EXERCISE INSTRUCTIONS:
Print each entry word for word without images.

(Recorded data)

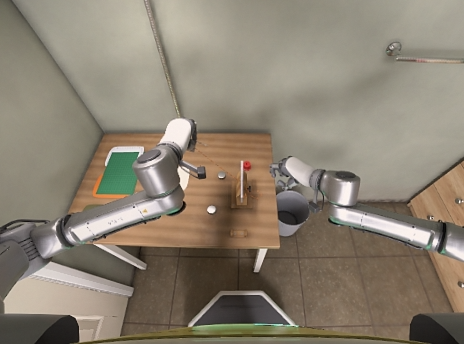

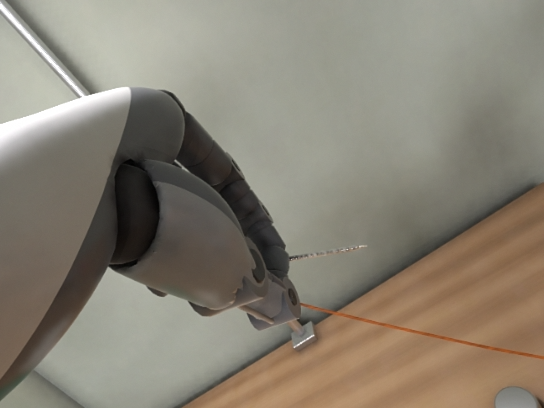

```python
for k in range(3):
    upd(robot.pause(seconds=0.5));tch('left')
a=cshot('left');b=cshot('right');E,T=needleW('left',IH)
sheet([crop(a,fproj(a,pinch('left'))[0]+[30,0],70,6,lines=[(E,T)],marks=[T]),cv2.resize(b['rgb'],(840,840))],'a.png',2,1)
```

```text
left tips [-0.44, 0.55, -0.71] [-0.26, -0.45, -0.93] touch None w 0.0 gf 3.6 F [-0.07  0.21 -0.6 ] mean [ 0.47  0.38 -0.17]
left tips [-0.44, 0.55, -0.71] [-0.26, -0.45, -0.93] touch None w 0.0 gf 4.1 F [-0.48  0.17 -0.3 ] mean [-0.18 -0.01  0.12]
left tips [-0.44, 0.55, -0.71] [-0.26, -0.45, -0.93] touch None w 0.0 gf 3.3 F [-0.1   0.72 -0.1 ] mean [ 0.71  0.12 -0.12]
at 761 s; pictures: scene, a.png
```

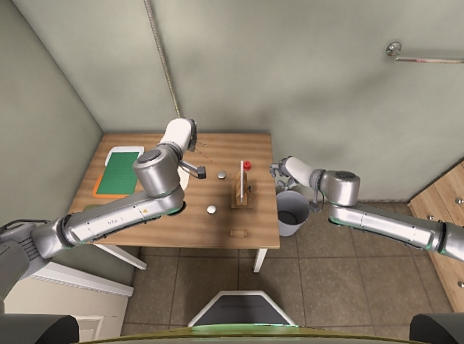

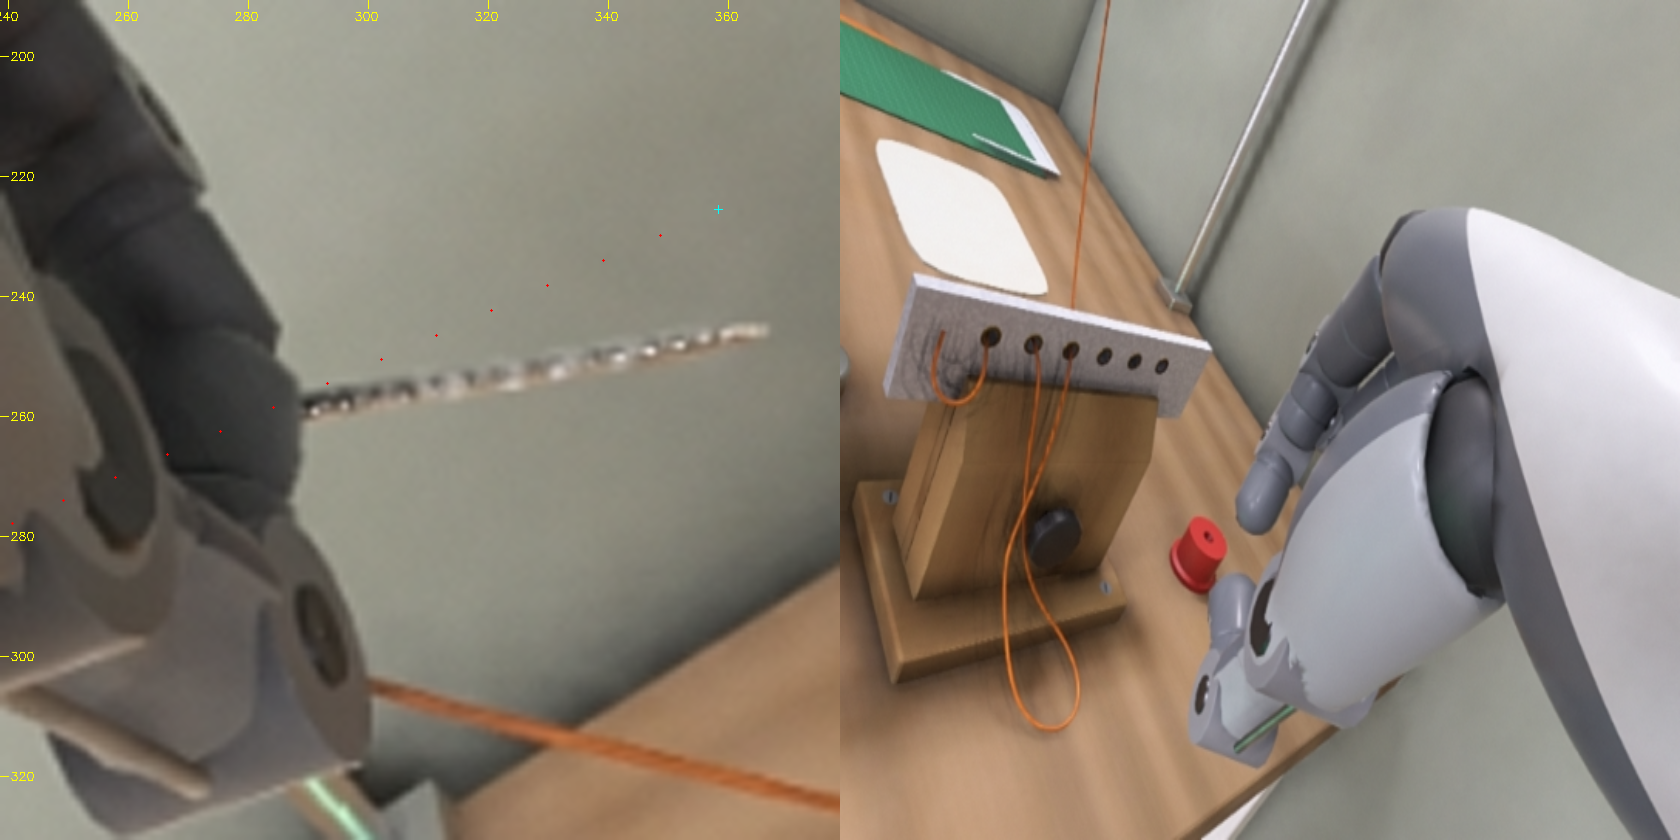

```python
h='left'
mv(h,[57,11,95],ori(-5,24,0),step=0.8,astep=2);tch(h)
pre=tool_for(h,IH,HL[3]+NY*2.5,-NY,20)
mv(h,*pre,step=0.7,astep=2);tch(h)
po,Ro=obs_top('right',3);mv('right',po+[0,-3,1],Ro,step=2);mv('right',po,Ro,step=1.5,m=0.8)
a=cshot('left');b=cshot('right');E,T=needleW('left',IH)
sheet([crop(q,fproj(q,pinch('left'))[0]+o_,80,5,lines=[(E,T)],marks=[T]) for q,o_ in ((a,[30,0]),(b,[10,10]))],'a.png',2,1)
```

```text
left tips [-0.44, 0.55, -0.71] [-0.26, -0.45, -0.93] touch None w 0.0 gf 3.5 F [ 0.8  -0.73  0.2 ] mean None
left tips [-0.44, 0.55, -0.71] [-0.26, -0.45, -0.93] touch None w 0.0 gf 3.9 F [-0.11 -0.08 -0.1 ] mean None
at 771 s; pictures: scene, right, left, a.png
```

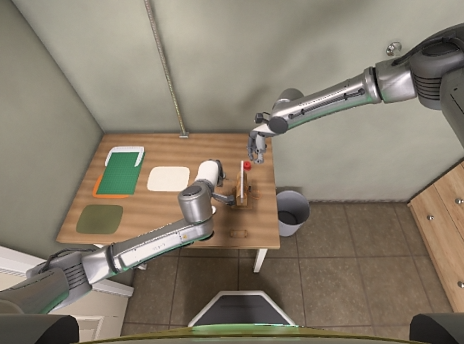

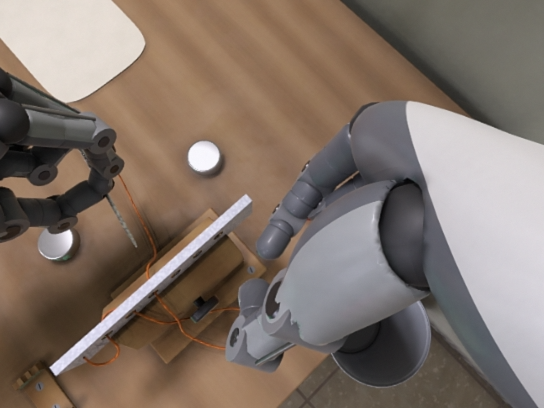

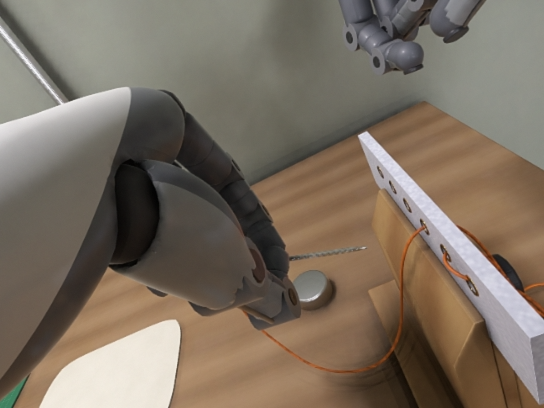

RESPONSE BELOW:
```python
for k in range(3):
    upd(robot.pause(seconds=0.5));tch('left')
a=cshot('left');b=cshot('right');E,T=needleW('left',IH)
sheet([crop(a,fproj(a,pinch('left'))[0]+[30,0],70,6,lines=[(E,T)],marks=[T]),cv2.resize(b['rgb'],(840,840))],'a.png',2,1)
```

```text
left tips [-0.44, 0.55, -0.71] [-0.26, -0.45, -0.93] touch None w 0.0 gf 3.6 F [-0.07  0.21 -0.6 ] mean [ 0.47  0.38 -0.17]
left tips [-0.44, 0.55, -0.71] [-0.26, -0.45, -0.93] touch None w 0.0 gf 4.1 F [-0.48  0.17 -0.3 ] mean [-0.18 -0.01  0.12]
left tips [-0.44, 0.55, -0.71] [-0.26, -0.45, -0.93] touch None w 0.0 gf 3.3 F [-0.1   0.72 -0.1 ] mean [ 0.71  0.12 -0.12]
at 761 s; pictures: scene, a.png
```



```python
h='left'
mv(h,[57,11,95],ori(-5,24,0),step=0.8,astep=2);tch(h)
pre=tool_for(h,IH,HL[3]+NY*2.5,-NY,20)
mv(h,*pre,step=0.7,astep=2);tch(h)
po,Ro=obs_top('right',3);mv('right',po+[0,-3,1],Ro,step=2);mv('right',po,Ro,step=1.5,m=0.8)
a=cshot('left');b=cshot('right');E,T=needleW('left',IH)
sheet([crop(q,fproj(q,pinch('left'))[0]+o_,80,5,lines=[(E,T)],marks=[T]) for q,o_ in ((a,[30,0]),(b,[10,10]))],'a.png',2,1)
```

```text
left tips [-0.44, 0.55, -0.71] [-0.26, -0.45, -0.93] touch None w 0.0 gf 3.5 F [ 0.8  -0.73  0.2 ] mean None
left tips [-0.44, 0.55, -0.71] [-0.26, -0.45, -0.93] touch None w 0.0 gf 3.9 F [-0.11 -0.08 -0.1 ] mean None
at 771 s; pictures: scene, right, left, a.png
```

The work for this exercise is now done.